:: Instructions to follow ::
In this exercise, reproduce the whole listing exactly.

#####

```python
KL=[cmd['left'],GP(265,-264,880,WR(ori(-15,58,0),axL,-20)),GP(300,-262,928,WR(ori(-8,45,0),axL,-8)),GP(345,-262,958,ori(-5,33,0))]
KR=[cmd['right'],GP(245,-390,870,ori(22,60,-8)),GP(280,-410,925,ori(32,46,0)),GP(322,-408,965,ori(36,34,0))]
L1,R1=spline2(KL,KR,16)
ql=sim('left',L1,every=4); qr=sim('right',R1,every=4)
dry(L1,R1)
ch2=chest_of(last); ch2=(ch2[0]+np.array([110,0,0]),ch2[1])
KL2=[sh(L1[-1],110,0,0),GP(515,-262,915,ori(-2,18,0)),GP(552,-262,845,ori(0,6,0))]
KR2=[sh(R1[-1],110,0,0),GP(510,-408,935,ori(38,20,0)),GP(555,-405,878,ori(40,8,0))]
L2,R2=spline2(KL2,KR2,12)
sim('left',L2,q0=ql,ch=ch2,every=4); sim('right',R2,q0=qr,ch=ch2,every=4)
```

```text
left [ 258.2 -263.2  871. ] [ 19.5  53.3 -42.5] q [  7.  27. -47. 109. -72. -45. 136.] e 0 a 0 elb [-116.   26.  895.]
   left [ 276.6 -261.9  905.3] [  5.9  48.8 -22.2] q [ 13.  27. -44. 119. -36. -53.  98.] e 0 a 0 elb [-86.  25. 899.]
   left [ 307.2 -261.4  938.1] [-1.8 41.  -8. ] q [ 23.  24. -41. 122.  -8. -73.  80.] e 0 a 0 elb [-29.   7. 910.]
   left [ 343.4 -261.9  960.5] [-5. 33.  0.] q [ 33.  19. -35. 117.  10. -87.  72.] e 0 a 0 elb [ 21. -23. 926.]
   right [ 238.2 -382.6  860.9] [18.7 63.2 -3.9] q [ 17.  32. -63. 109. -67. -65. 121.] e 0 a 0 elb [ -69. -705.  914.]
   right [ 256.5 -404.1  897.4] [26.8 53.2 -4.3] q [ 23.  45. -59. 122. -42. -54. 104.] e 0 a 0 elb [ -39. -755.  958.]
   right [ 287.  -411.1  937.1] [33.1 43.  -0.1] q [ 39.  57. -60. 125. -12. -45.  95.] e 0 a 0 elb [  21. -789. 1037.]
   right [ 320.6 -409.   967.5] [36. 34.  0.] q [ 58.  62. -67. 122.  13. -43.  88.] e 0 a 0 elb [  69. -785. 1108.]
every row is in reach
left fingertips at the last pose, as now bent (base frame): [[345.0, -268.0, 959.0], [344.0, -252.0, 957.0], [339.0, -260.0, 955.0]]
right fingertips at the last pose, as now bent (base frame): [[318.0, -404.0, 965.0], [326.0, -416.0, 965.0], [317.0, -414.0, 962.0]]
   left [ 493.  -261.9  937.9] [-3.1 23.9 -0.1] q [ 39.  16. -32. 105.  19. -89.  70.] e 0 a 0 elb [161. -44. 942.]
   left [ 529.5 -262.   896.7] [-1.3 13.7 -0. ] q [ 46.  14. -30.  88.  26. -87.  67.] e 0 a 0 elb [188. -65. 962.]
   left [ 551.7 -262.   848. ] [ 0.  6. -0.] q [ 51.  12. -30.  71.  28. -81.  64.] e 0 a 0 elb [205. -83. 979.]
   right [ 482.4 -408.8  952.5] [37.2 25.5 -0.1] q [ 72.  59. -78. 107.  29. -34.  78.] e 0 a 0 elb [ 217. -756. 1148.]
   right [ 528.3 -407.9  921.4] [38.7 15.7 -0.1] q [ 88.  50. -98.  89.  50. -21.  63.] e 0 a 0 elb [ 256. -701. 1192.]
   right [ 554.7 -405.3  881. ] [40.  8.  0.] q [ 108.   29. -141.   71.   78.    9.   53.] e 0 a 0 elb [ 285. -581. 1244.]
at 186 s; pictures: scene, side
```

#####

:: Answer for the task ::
```python
KL=[cmd['left'],GP(265,-264,880,WR(ori(-15,58,0),axL,-20)),GP(300,-262,928,WR(ori(-8,45,0),axL,-8)),GP(345,-262,958,ori(-5,33,0))]
KR=[cmd['right'],GP(245,-390,870,ori(22,60,-8)),GP(280,-410,925,ori(32,46,0)),GP(322,-408,965,ori(36,34,0))]
L1,R1=spline2(KL,KR,16)
ql=sim('left',L1,every=4); qr=sim('right',R1,every=4)
dry(L1,R1)
ch2=chest_of(last); ch2=(ch2[0]+np.array([110,0,0]),ch2[1])
KL2=[sh(L1[-1],110,0,0),GP(515,-262,915,ori(-2,18,0)),GP(552,-262,845,ori(0,6,0))]
KR2=[sh(R1[-1],110,0,0),GP(510,-408,935,ori(38,20,0)),GP(555,-405,878,ori(40,8,0))]
L2,R2=spline2(KL2,KR2,12)
sim('left',L2,q0=ql,ch=ch2,every=4); sim('right',R2,q0=qr,ch=ch2,every=4)
```

```text
left [ 258.2 -263.2  871. ] [ 19.5  53.3 -42.5] q [  7.  27. -47. 109. -72. -45. 136.] e 0 a 0 elb [-116.   26.  895.]
   left [ 276.6 -261.9  905.3] [  5.9  48.8 -22.2] q [ 13.  27. -44. 119. -36. -53.  98.] e 0 a 0 elb [-86.  25. 899.]
   left [ 307.2 -261.4  938.1] [-1.8 41.  -8. ] q [ 23.  24. -41. 122.  -8. -73.  80.] e 0 a 0 elb [-29.   7. 910.]
   left [ 343.4 -261.9  960.5] [-5. 33.  0.] q [ 33.  19. -35. 117.  10. -87.  72.] e 0 a 0 elb [ 21. -23. 926.]
   right [ 238.2 -382.6  860.9] [18.7 63.2 -3.9] q [ 17.  32. -63. 109. -67. -65. 121.] e 0 a 0 elb [ -69. -705.  914.]
   right [ 256.5 -404.1  897.4] [26.8 53.2 -4.3] q [ 23.  45. -59. 122. -42. -54. 104.] e 0 a 0 elb [ -39. -755.  958.]
   right [ 287.  -411.1  937.1] [33.1 43.  -0.1] q [ 39.  57. -60. 125. -12. -45.  95.] e 0 a 0 elb [  21. -789. 1037.]
   right [ 320.6 -409.   967.5] [36. 34.  0.] q [ 58.  62. -67. 122.  13. -43.  88.] e 0 a 0 elb [  69. -785. 1108.]
every row is in reach
left fingertips at the last pose, as now bent (base frame): [[345.0, -268.0, 959.0], [344.0, -252.0, 957.0], [339.0, -260.0, 955.0]]
right fingertips at the last pose, as now bent (base frame): [[318.0, -404.0, 965.0], [326.0, -416.0, 965.0], [317.0, -414.0, 962.0]]
   left [ 493.  -261.9  937.9] [-3.1 23.9 -0.1] q [ 39.  16. -32. 105.  19. -89.  70.] e 0 a 0 elb [161. -44. 942.]
   left [ 529.5 -262.   896.7] [-1.3 13.7 -0. ] q [ 46.  14. -30.  88.  26. -87.  67.] e 0 a 0 elb [188. -65. 962.]
   left [ 551.7 -262.   848. ] [ 0.  6. -0.] q [ 51.  12. -30.  71.  28. -81.  64.] e 0 a 0 elb [205. -83. 979.]
   right [ 482.4 -408.8  952.5] [37.2 25.5 -0.1] q [ 72.  59. -78. 107.  29. -34.  78.] e 0 a 0 elb [ 217. -756. 1148.]
   right [ 528.3 -407.9  921.4] [38.7 15.7 -0.1] q [ 88.  50. -98.  89.  50. -21.  63.] e 0 a 0 elb [ 256. -701. 1192.]
   right [ 554.7 -405.3  881. ] [40.  8.  0.] q [ 108.   29. -141.   71.   78.    9.   53.] e 0 a 0 elb [ 285. -581. 1244.]
at 186 s; pictures: scene, side
```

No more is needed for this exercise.